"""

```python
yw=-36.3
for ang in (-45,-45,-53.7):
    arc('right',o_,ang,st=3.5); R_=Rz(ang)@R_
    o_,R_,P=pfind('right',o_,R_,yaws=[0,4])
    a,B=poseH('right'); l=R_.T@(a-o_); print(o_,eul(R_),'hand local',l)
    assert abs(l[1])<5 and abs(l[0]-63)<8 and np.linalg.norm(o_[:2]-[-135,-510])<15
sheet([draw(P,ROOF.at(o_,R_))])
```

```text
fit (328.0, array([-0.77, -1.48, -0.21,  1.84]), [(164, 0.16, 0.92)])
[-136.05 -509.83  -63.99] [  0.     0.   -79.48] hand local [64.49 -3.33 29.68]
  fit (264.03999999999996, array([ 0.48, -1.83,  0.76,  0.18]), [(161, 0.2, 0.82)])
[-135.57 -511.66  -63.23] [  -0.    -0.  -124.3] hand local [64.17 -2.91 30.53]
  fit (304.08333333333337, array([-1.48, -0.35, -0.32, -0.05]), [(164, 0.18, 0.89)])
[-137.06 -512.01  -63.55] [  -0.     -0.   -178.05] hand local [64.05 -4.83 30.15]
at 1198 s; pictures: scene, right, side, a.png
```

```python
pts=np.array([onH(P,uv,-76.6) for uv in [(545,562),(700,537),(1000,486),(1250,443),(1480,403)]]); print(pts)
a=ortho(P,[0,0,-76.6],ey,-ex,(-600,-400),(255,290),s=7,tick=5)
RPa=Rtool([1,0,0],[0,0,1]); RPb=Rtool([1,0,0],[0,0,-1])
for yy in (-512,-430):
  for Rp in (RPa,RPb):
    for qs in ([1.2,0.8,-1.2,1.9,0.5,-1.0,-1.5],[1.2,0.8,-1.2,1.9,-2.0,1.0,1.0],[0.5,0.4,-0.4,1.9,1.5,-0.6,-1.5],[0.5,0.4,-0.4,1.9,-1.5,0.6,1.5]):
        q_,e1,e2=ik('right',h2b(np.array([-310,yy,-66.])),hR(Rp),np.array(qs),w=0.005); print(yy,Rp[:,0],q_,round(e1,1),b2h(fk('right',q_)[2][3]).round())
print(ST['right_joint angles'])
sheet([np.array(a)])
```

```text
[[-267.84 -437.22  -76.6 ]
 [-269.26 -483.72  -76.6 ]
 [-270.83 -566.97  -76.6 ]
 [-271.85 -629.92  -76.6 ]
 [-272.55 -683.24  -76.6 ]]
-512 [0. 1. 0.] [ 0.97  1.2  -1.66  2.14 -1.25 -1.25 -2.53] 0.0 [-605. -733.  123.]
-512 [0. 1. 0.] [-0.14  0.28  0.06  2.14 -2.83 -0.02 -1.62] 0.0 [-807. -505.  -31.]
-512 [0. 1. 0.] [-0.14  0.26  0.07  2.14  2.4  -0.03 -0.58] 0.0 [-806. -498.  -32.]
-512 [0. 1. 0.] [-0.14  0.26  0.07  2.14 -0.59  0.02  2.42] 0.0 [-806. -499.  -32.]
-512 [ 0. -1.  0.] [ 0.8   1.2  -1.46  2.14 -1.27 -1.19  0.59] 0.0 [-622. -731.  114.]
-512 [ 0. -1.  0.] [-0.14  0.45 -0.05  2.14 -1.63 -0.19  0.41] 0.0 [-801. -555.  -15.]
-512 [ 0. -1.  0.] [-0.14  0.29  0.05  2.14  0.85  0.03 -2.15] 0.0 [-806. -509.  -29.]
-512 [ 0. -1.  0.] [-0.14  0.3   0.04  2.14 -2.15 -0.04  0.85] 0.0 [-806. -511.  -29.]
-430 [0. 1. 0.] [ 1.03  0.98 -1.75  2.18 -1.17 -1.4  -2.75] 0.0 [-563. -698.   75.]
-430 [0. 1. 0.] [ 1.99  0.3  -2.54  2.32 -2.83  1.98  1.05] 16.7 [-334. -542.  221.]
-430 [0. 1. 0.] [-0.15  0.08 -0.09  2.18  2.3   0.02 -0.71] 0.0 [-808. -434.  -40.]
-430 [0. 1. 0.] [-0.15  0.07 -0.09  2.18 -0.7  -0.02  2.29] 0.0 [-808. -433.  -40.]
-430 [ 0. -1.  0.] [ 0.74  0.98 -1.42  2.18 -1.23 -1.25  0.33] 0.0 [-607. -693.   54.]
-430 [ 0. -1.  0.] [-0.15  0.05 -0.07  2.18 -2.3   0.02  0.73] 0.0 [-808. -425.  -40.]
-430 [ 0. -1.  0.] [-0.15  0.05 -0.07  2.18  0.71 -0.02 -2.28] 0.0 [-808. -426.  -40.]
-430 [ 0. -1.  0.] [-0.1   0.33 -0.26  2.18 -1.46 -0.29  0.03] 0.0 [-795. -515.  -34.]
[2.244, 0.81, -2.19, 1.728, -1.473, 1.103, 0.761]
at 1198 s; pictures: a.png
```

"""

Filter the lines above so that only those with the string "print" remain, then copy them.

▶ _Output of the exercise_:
    a,B=poseH('right'); l=R_.T@(a-o_); print(o_,eul(R_),'hand local',l)
pts=np.array([onH(P,uv,-76.6) for uv in [(545,562),(700,537),(1000,486),(1250,443),(1480,403)]]); print(pts)
        q_,e1,e2=ik('right',h2b(np.array([-310,yy,-66.])),hR(Rp),np.array(qs),w=0.005); print(yy,Rp[:,0],q_,round(e1,1),b2h(fk('right',q_)[2][3]).round())
print(ST['right_joint angles'])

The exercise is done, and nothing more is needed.